Monday, June 14, 2021

A TAX CUT FOR THOSE IN NEED OF ONE
Biden's budget would cut taxes for all low-income households but especially parents, analysis shows

asheffey@businessinsider.com (Ayelet Sheffey) 
© Provided by Business Insider President Joe Biden. AP

A Tax Policy Center report found Biden's budget would cut taxes for parents by $3,200 in 2022.

This is a result of Biden's expanded child tax credit, which gives parents $300 monthly benefits.

Democrats are pushing to make the credit expansion permanent beyond Biden's 2025 extension.

President Joe Biden's recent budget proposal included changes in the tax code that would hike taxes for corporations while expanding tax credits for families.

A recent analysis found these changes would dramatically cut taxes for families with children in 2022 - and for all low-income Americans.

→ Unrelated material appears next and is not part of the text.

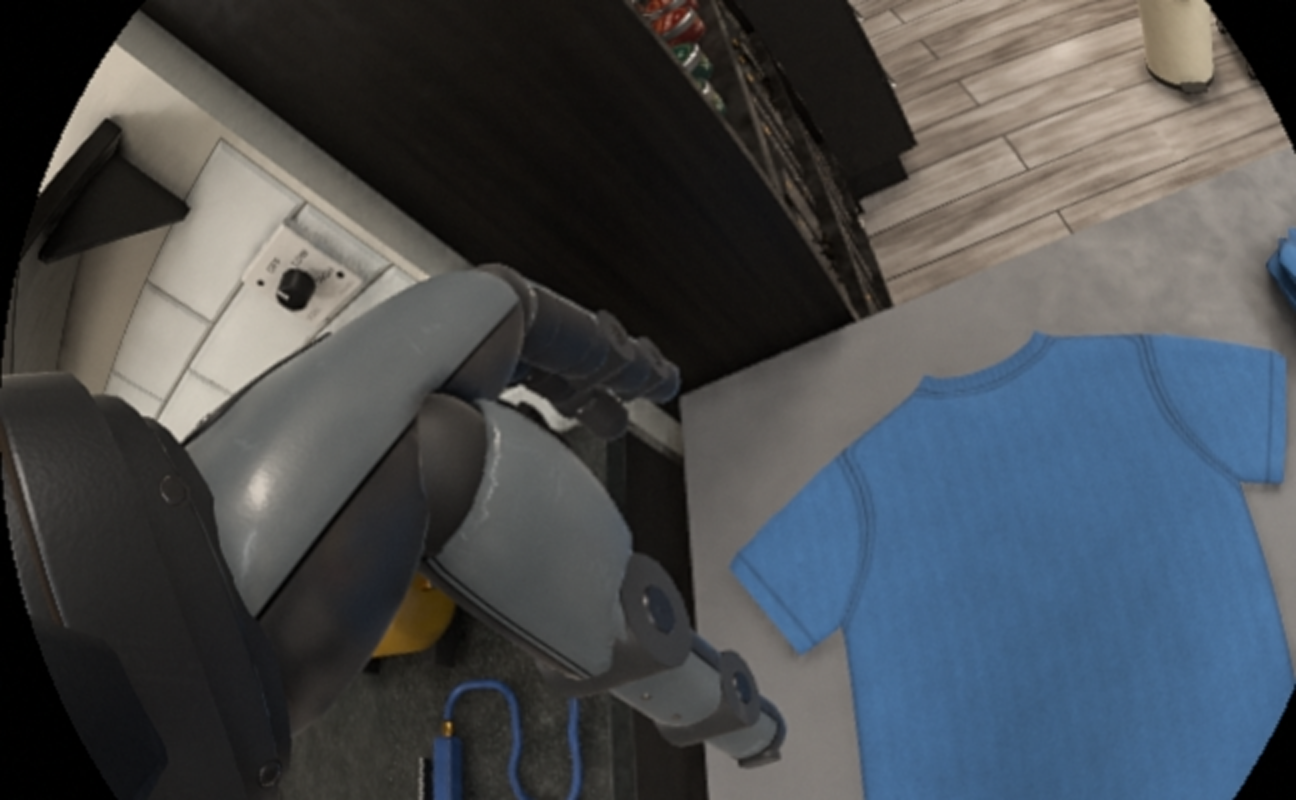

The Tax Policy Center's Howard Gleckman released an analysis on June 9 studying the impact of Biden's budget on American households. He found that Biden's proposals to expand the child tax credit and Earned Income Tax Credit, along with a corporate tax hike to fund infrastructure, would increase taxes for the top 1% by an average of $213,000 in 2022, while those in the top 0.1% would pay an average of $1.6 million more.

However, low- and middle-income households would see their taxes reduced under Biden's plans. Gleckman wrote that low-income households would get an average $620 tax cut in 2022, while taxes for families with children would be cut by an average of $3,200, thanks to the child tax credit.

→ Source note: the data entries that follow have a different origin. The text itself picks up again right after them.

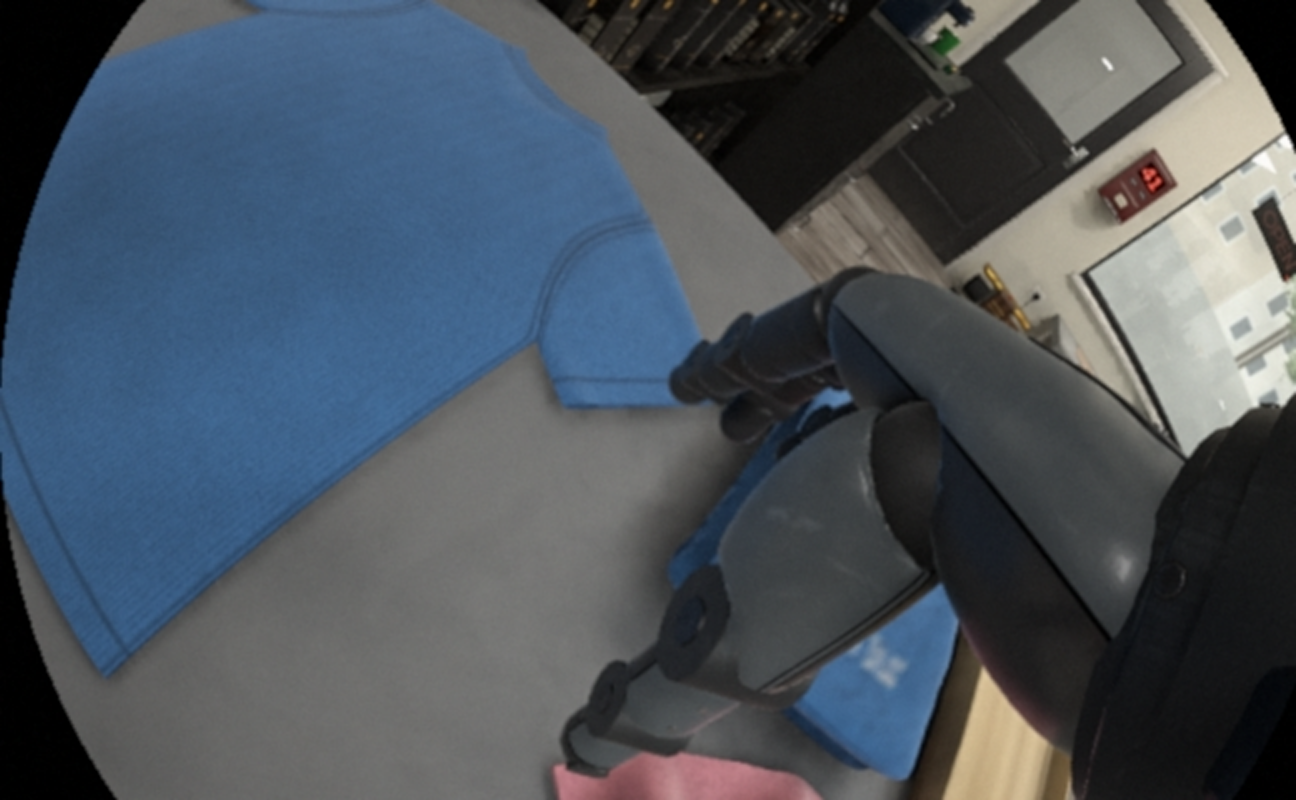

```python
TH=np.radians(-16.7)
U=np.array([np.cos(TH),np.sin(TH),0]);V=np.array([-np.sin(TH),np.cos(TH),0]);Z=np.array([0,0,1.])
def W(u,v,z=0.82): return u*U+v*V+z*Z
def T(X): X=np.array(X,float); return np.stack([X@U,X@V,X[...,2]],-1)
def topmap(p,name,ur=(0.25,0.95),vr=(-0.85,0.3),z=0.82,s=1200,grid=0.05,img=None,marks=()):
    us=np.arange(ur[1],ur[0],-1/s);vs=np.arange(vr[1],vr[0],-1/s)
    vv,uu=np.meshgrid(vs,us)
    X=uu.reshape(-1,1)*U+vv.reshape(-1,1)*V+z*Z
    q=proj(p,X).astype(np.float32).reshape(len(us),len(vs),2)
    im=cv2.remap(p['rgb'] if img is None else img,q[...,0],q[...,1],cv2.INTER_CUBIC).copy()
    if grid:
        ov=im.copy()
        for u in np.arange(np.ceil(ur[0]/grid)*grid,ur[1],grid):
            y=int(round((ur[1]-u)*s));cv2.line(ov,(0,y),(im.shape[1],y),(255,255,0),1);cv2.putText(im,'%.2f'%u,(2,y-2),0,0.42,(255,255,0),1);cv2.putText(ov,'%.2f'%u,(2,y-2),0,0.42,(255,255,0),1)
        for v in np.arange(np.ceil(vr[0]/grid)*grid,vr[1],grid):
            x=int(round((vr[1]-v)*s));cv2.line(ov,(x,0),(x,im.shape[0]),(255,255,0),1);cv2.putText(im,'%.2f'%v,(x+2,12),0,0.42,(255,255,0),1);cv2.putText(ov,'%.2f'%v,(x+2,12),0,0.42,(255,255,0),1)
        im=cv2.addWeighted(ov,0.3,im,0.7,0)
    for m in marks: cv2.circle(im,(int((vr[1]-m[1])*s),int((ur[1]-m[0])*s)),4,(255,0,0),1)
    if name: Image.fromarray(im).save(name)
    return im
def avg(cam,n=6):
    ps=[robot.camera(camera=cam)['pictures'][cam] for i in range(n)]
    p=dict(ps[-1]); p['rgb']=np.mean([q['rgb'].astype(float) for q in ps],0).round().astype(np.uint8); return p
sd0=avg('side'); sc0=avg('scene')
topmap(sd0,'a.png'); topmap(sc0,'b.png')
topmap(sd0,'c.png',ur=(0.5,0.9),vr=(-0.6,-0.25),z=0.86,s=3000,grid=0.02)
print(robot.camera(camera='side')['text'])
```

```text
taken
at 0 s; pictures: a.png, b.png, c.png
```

Gleckman noted, though, that those households would see lower tax cuts in 2031 than in 2022.

Video: Big Companies Can Afford to Pay Higher Taxes, Says Biden Economist
(Bloomberg)

"For example, taxes for middle-income households would fall by only about $90 in 2031, compared to $640 in 2022," he wrote. "For the most part, those more modest 2031 tax cuts are because Biden's CTC [child tax credit] expansion is scheduled to expire in 2025."

About three-quarters of middle-income families would see their taxes increase by an average of $300 as a result of Biden's proposed corporate tax hike, Gleckman added, but the majority of tax increases would fall on those making over $200,000.

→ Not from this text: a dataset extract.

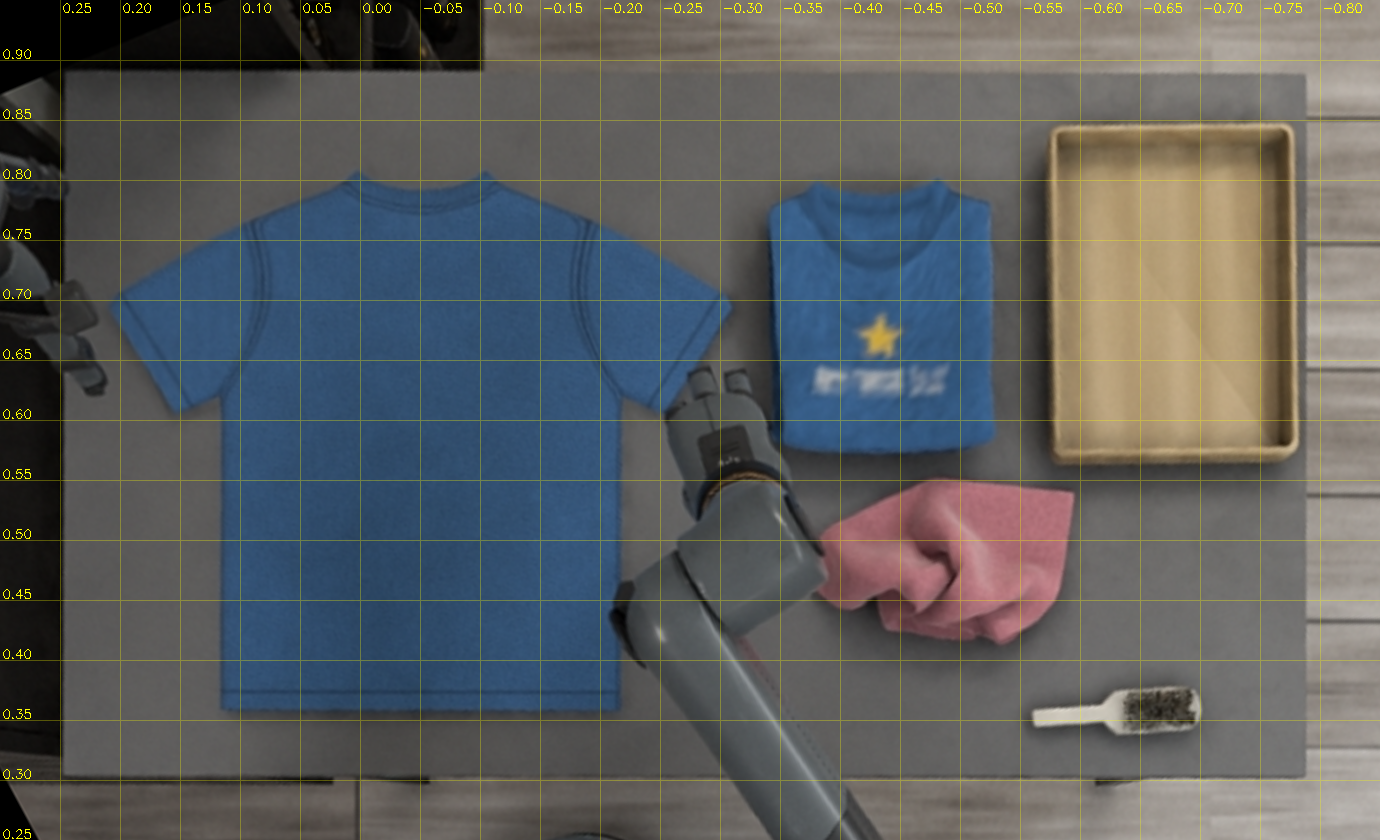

Biden's coronavirus relief package revamped the $2,000 child tax credit, increasing the amount to $3,600 per child 5 and under and to $3,000 for every kid between 6 and 17 per year. It also gave households the option to receive a monthly payment of a one-time sum for the year, and expanded it to include low-income families with no tax obligations.

But while Biden plans to expand the credit through 2025, some Democrats want the payment to be permanent. In March, 41 Democratic senators sent a letter to Biden urging him to make the monthly payments permanent, saying that "no recovery will be complete unless our tax code provides a sustained pathway to economic prosperity for working adults and families."

However, Insider reported last week that moderate Democrats may be more reluctant to throw their support behind a permanent expansion. Sen. Tom Carper of Delaware said he still hadn't made up his mind.

"I was a big supporter of enlarging it and extending it," he told Insider, referring to bulking up the credit. "I thought it was the right thing to do as part of a package in a pandemic and I'm open to it, but I've not come to any conclusions."

Other moderate Democrats, like Sen. Jeanne Shaheen of New Hampshire, expressed the same sentiment. But the Democratic architects of the child tax credit, including Colorado Sen. Michael Bennet, echoed the Tax Policy Center's analysis in that the credit would significantly benefit families with children.

"It's going to be an amazing moment in modern America where people actually see themselves and their families benefiting dramatically from something that we've done in Washington DC," Bennet told Insider. "It's going to make a huge difference to people."